Durante os mesmos meses, conheci alguém INCRÍVEL. Pessoa essa que era nova, estudou na mesma escola de ensino médio que eu, essa pessoa passou em um concurso super concorrido aos 19 anos de idade. Não acha possível? Pois é. Essa pessoa também ganharia (por causa do concurso) 4 mil por mês para estudar, apenas. 19 anos com 4k por mês. Até aí okay, nunca me apeguei a sonhos super materiais, job dos sonhos, conta bancária recheada sempre foi algo "tá bom, próximo" para mim. O que me conquistou nisso tudo foi como a pessoa fazia aquilo, sabe? É uma pessoa muito dedicada. No tempo, cuidava do avô doente, tinha desistido da faculdade que fazia para fazer outra, trabalhava junto comigo por meio período, estava sempre ocupada por diversos motivos, mas nunca a via reclamando de NADA. Eu pensava: "deve ser cansativo". Uma vez perguntei: "não cansa?" e a mesma pessoa respondeu "a vida é assim, se não fosse louca, cansativa e se não exigisse ocupações por 24hrs, não seria minha vida" e dizia isso com um sorriso no rosto. Era uma pessoa exemplar (continua sendo), sempre prestativa, muito inteligente, persistente por espírito. Aquilo me conquistou.

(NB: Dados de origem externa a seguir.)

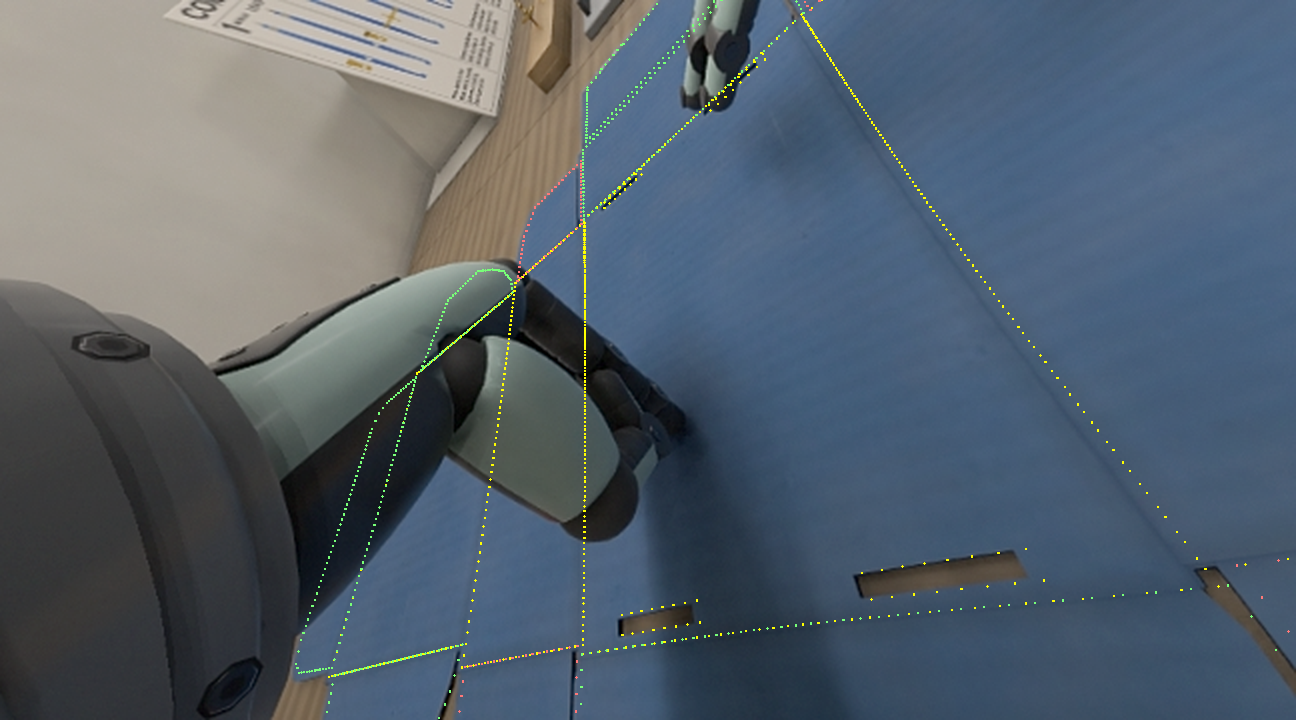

Mas enfim, a entrada dessa pessoa  me fez repensar sobre como eu estava vivendo a minha vida, não tinha nenhum sonho em específico, não tinha uma relação próxima com a minha família, não pensava em ser melhor. Aquela pessoa, sim, sempre dava o seu melhor, sempre queria fazer as coisas da melhor forma, aquela pessoa queria ser lembrada. Então, eu me disse "eu quero ser lembrada também, por alguma coisa. Quero que as pessoas olhem para mim e vejam uma pessoa dedicada, esforçada, que apesar das dificuldades está sempre sorrindo e encarando as coisas como elas são." E gente, somos influenciados pelo meio. Somos influenciados pelas pessoas ao nosso redor. E vi isso de uma forma positiva. Poxa, é tão raro encontrar alguém que me impulsione a ser melhor, imagino que seja o mesmo com vocês. Um novo mundo se abriu para mim naqueles meses de janeiro a maio. E sim, é claro, a estrada daquela pessoa era completamente diferente da minha, mas mesmo assim nossas estradas se cruzaram para um bem maior, para me mostrar alguma coisa.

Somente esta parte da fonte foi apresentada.